In addition to adjusting the angle of the reinforcing member dispenser offset from a vertical plane, the height of the adjustable base 386 of the reinforcing member dispenser 204 may be adjusted (via a suitable height adjustment mechanism 384) to accommodate for different sized cups and variances in different reinforcing members positioning on the liner. Moreover, the angle which the adjustable base 386 of the reinforcing member dispenser 204 is at may be adjusted offset from a horizontal plane if necessary. Accordingly, it should be appreciated that the reinforcing member dispenser may be individually adjusted in three separate planes to facilitate a proper attachment of a reinforcing member to the tapered sidewall of a cup. In alternative embodiments, the reinforcing member dispenser may be adjusted to any suitable angle in any suitable plane or number of planes to facilitate a proper attachment of a reinforcing member to the tapered sidewall of a cup.
The reinforcing member dispenser includes two reinforcing member supply holders 362 a and 362 b (referred to generally as 362) supported by the adjustable base 386. Each reinforcing member supply holder 362 is configured to hold a supply 364 a and 364 b (referred to generally as 364) of reinforcing members, wherein each supply of reinforcing members includes a plurality of reinforcing members sequentially releasably attached to an elongated release liner (as best seen in FIGS. 7 and 7A) wound about a central cylindrical tube 388 a and 388 b (referred to generally as 388) into a roll. Each reinforcing member dispenser includes at least one and preferably a plurality of drive rollers, such as drive rollers 366 a and 366 b (referred to generally as 366) supported by the adjustable base 386 and configured to drive or pull the release liner 56 (which the reinforcing members are releasably attached to). In operation, drive roller 366 a pulls or drives the release liner 56 from the supply roll toward drive roller 366 a and into a designated area 374 of a release liner slack accumulator 372 (as described below). Drive roller 366 b then pulls or drives the release liner from the designated area 374 of the release liner slack accumulator 372 and towards the cup-reinforcing member point of attachment or engagement.

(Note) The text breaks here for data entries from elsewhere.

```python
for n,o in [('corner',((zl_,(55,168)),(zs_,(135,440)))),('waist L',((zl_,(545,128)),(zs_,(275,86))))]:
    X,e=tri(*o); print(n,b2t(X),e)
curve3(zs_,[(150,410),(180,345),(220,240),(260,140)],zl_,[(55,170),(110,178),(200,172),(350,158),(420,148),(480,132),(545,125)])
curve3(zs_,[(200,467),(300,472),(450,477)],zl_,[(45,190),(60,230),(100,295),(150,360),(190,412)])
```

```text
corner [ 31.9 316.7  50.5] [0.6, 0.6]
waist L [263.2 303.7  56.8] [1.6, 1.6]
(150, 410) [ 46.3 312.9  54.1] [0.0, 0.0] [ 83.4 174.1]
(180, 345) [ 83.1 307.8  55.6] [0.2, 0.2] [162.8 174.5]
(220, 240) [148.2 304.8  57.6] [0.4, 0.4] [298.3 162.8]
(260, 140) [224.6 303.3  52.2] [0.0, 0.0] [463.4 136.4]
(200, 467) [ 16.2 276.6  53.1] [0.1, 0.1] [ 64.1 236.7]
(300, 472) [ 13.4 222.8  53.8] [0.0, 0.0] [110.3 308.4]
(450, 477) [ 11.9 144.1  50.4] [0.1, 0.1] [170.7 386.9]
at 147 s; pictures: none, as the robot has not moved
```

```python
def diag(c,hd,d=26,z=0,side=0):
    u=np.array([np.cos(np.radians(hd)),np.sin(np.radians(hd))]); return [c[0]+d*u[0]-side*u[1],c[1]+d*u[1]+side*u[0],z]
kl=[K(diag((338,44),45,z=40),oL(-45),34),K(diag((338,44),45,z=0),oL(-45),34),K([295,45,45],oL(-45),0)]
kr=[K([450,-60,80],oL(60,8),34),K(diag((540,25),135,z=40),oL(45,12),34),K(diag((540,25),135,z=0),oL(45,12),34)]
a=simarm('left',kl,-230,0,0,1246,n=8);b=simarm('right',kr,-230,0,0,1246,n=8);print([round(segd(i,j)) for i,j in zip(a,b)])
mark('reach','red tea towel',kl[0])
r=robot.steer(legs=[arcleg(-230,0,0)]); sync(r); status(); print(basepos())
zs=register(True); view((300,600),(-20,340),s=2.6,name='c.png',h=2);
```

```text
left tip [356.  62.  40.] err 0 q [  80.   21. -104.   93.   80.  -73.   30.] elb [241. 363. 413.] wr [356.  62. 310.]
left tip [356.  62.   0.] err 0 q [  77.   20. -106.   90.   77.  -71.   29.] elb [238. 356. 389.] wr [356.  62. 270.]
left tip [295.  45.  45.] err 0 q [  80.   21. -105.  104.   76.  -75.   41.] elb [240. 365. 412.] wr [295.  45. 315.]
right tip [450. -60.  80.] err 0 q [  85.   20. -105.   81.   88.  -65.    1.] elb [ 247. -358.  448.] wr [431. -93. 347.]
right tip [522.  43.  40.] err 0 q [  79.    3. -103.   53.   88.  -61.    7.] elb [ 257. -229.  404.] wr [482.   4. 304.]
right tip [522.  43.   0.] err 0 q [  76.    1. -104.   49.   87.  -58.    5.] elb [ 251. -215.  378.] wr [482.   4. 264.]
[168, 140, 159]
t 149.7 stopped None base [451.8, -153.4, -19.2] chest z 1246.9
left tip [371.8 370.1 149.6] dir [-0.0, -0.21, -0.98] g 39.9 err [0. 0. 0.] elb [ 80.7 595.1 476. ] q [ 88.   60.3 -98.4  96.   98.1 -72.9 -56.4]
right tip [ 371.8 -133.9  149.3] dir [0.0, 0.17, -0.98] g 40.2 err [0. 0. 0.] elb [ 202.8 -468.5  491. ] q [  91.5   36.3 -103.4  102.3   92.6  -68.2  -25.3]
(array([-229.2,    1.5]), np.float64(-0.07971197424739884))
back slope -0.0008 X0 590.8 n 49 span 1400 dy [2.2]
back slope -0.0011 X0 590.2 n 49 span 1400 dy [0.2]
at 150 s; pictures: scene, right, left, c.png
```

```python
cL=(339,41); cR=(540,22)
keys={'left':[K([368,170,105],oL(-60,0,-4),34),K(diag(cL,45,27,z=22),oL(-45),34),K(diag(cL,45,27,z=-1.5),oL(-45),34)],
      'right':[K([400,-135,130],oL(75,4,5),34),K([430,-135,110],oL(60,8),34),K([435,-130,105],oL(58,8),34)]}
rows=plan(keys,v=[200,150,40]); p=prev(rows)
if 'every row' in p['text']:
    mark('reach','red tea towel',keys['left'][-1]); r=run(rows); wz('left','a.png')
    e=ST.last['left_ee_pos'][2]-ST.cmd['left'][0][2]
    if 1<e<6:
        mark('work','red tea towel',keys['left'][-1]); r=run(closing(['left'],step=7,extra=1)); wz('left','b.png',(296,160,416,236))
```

Each drive roller 366 is suitably movably connected or coupled to at least one actuator (not shown), such as a motor or other suitable movement generating device which causes the drive rollers to move at any suitable speed. In one embodiment, one, more or each of the drive rollers 366 includes a knurled surface to better engage the release liner as it is fed through the reinforcing member dispenser. In another embodiment, one, more or each of the drive rollers 366 includes a rubber surface to better engage the release liner as it is fed through the reinforcing member dispenser.
Each reinforcing member dispenser includes a powered take-up roller 367, supported by the adjustable base 386 and configured to pull or drive the used release liner 56 to a liner accumulation holder 376. The powered take-up roller 367 is suitably movably connected or coupled to at least one actuator (not shown), such as a motor or other suitable movement generating device which causes the take-up roller to move at any suitable speed.
Each reinforcing member dispenser also includes a plurality of guides and tensioners, such as guide rollers 368, supported by the adjustable base 386 and configured to guide the release liner (which the reinforcing members are releasably attached to) toward the point of engagement with the cups as well as maintain suitable amounts of tension on the release liner.
The reinforcing member dispenser 204 includes a vertically disposed release liner splicer 370 supported by the adjustable base 386 and configured to allow a plurality of supplies of reinforcing members to be spliced together. The release liner splicer 370 includes a first area (not shown) configured for holding the trailing end of a first release liner supply and a second area (not shown) for holding the leading end of a second release liner supply. The release liner splicer provides a mechanism for a user of the cup reinforcing system to splice the trailing end of the first release liner supply to the leading end of the second release liner supply to insure that the reinforcing member dispenser is provided a continuous supply of release liner.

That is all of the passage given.